Professor Karen Heywood »
University of East Anglia


Project Team



Ocean under ice: Ocean circulation and melting beneath the ice shelves of the south-eastern Amundsen Sea (iSTAR B)

Ocean under ice: Ocean circulation and melting beneath the ice shelves of the south-eastern Amundsen Sea (iSTAR B)

Our science challenge

The speed of changes to the West Antarctic ice sheet, where Pine Island Glacier flows into the sea at Pine Island Bay, has taken scientists by surprise. This vast river of ice carries as much water as the River Rhine in frozen form. The last 60 km of the glacier floats on the waters of Pine Island Bay, and the bottom melts so intensely that half of the ice carried in the glacier is lost within the space of 30 years. Pine Island Bay is geographically the far south of the Pacific Ocean, and the image of warmth that this conjures up is not entirely misplaced. The air temperatures rarely rise above freezing, but beneath the cold surface of the sea, water temperatures rise as high as 1 degree Celsius – well above the freezing point.

Our research goal

Our research mission is to understand what “warm” and “rapid” really mean for Pine Island Glacier.  We want to understand what might cause the ocean temperature to change and if it does, by even a small amount, how this will affect the melt-rate change.
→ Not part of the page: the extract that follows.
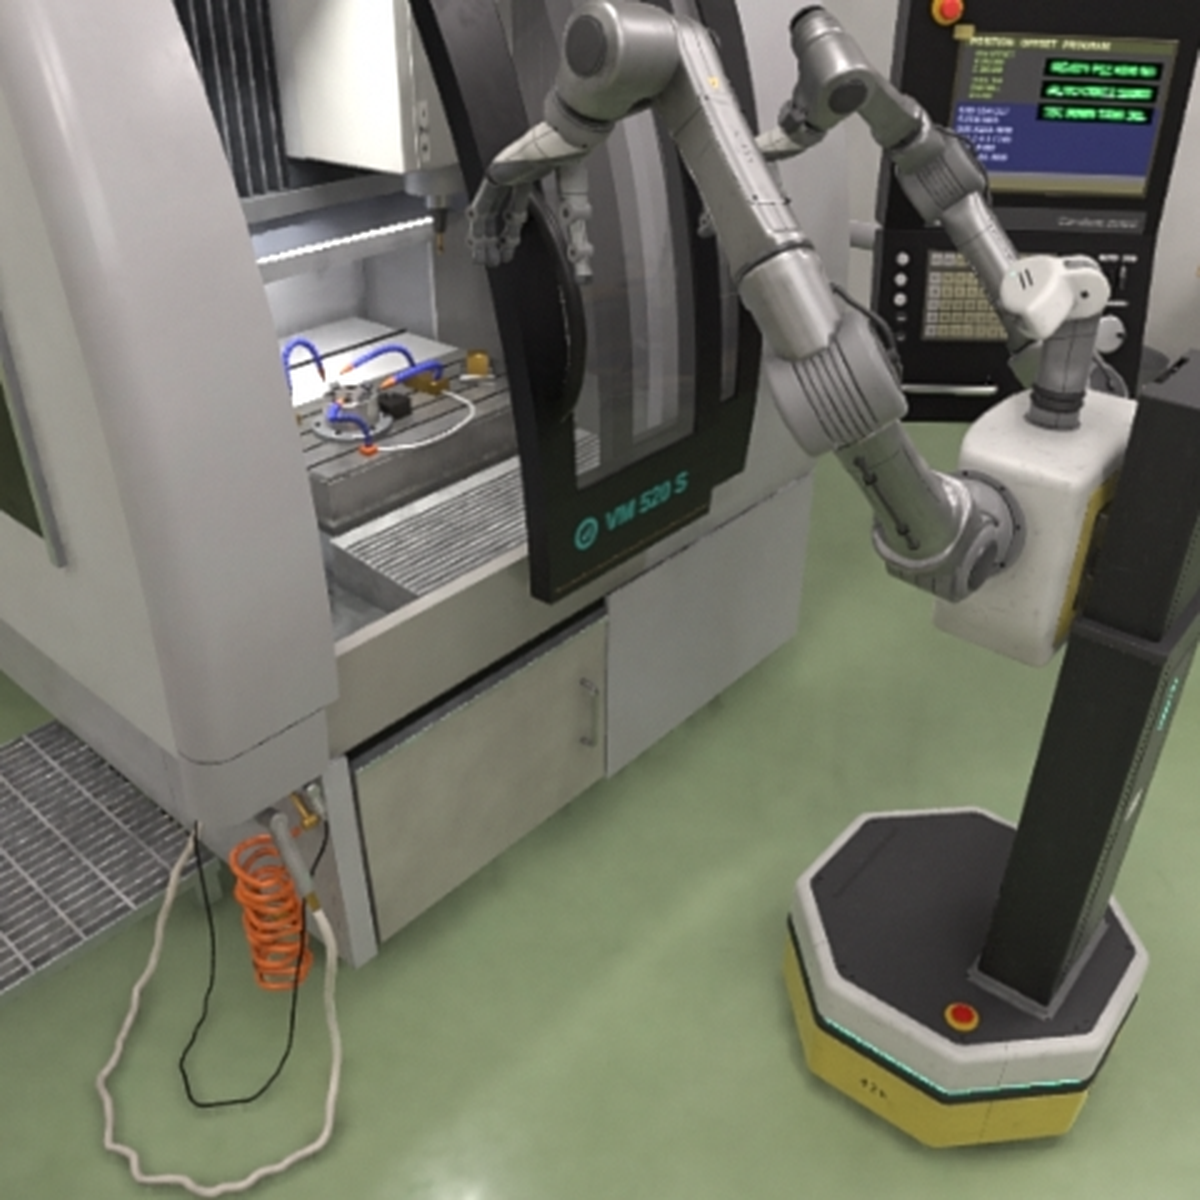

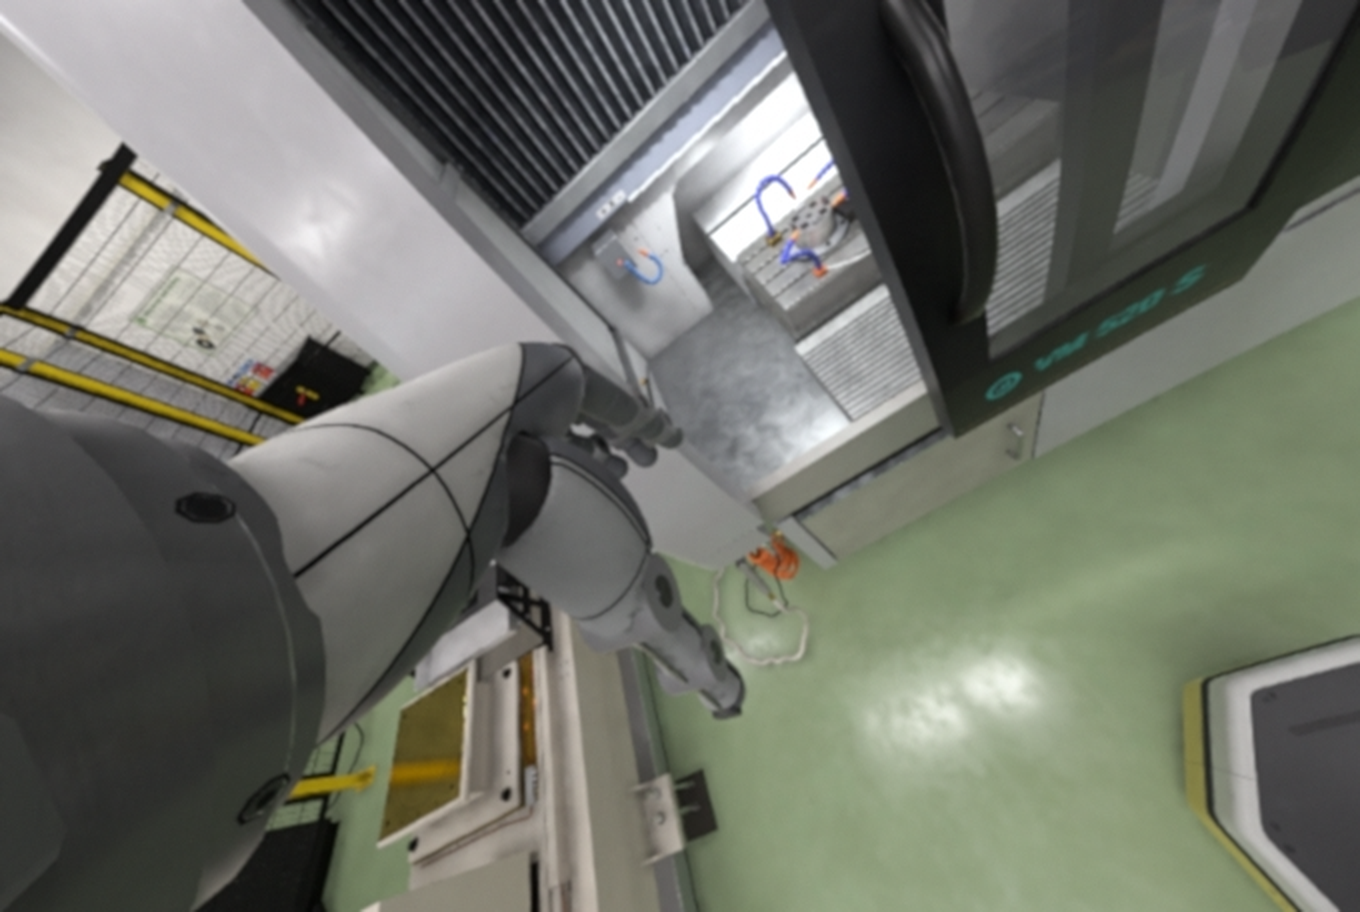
To find the answers to those questions we must make measurements of the water temperature beneath the glacier, and simultaneous measurements of the rate at which the base of the glacier is melting into the ocean, but to do so is enormously challenging. The glacier is between 300 m and 1 km thick and difficult to access its base. To achieve our goal we will use cutting-edge technology.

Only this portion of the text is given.